UCC filings must identify the borrower and describe the collateral with specificity in order to be effective. Because they are public records, a UCC filing is easily accessible by third parties simply by ordering a search in the relevant jurisdiction. Funders who wish to maintain confidentiality can designate a law firm or other agent for notices and communications.
UCC Filings Do Not Risk Characterization of a Transaction as Debt
Although UCC filings are commonly associated with lending, the filing of a financing statement does not, by itself, introduce a meaningful risk that a non-recourse litigation funding transaction will be characterized as debt.
Article 9 governs notice and priority, not economic substance. Courts and bankruptcy tribunals look to the actual rights and obligations of the parties, not the existence of a filing.
For that reason, UCC filings are routinely used in non-debt and contingent commercial arrangements, including sales of receivables and payment intangibles, factoring transactions, royalty and revenue participations, earn-out and contingent purchase price structures, and structured settlement payment rights.
Litigation funding fits squarely within this category. The filing protects priority in a contingent asset. It does not transform the transaction into a loan.
Cost and Process Are Not Barriers
UCC filings are inexpensive and ministerial. Filing fees are nominal, filings are completed online in minutes, and Article 9 does not require a financing statement to be prepared or submitted by an attorney.
Where consumer funders historically have not filed, the explanation lies in legacy practice and perceived optics rather than cost or operational burden.

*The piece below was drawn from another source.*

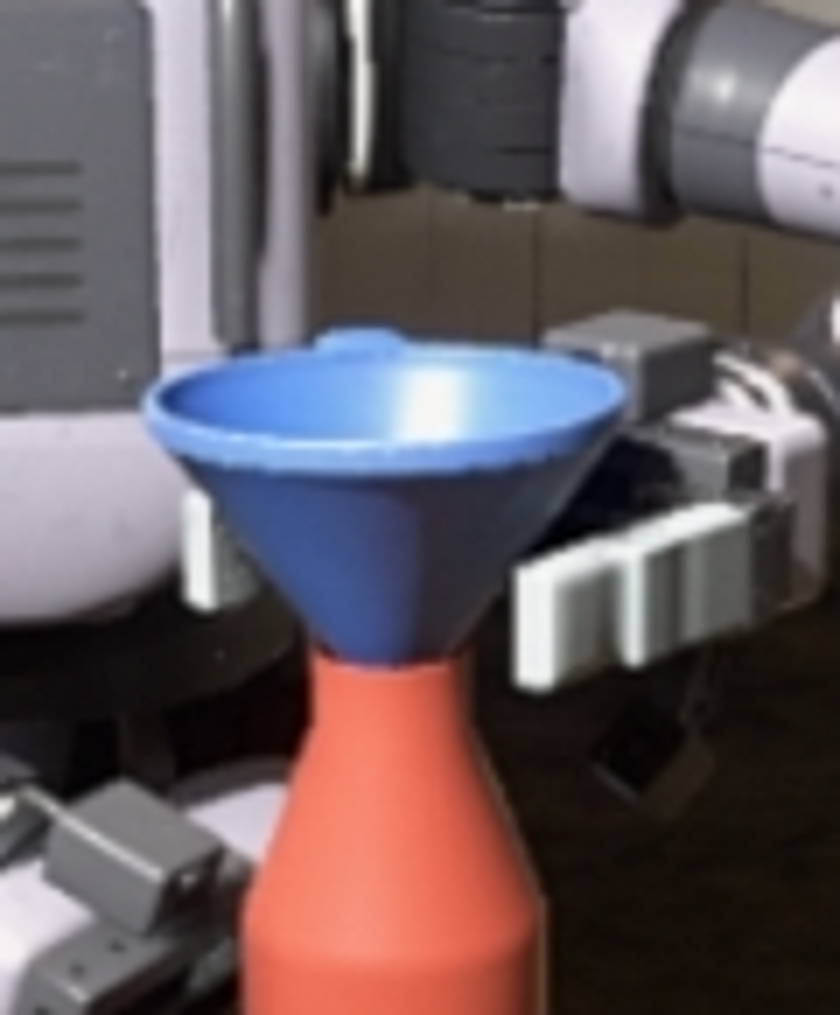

Filing Location: Consumer and Commercial Distinction
In consumer litigation funding, perfection is typically achieved through a single UCC filing in the state where the funded individual is domiciled. The filing follows the debtor, not the lawsuit, defendant, or forum. If the funded party later changes domicile, Article 9 provides a grace period to maintain continuous perfection.
In commercial litigation funding, filing analysis may require additional attention. For entity debtors, filing is generally made in the state of formation, but additional filings or perfection steps may be appropriate depending on debtor structure, collateral type, deposit accounts, or cross-border considerations. While commercial transactions may require more analysis, perfection remains routine and manageable.
In both contexts, the effort required to perfect is modest relative to the downside risk of remaining unsecured.
Model Consumer Funding Clause
The following reflects market-standard consumer funding language and may be adapted to transaction-specific needs:
UCC Filing and Security Interest
To protect its interest in the proceeds of the funded claim, the funder may file a Uniform Commercial Code financing statement in the state where the funded party is domiciled. This filing is for notice and priority purposes only. It does not create a loan, does not impose personal liability, and does not require repayment unless there is a recovery. The filing does not give the funder any right to control the litigation or settlement decisions, all of which remain with the funded party and counsel.
Transaction-specific considerations, including repeat advances or changes in domicile, may warrant tailored treatment.
Closing Perspective
It is worth noting that this article focuses exclusively on transactions in the United States. Foreign jurisdictions have their own rules and regulations regarding perfection and priority for security interests. UCC filings are not a signal of mistrust, control, or debt financing. They are routine infrastructure in a maturing litigation funding market. Properly structured, they protect funders, impose no meaningful burden on funded parties, and ensure that agreed economics hold in circumstances the parties cannot control.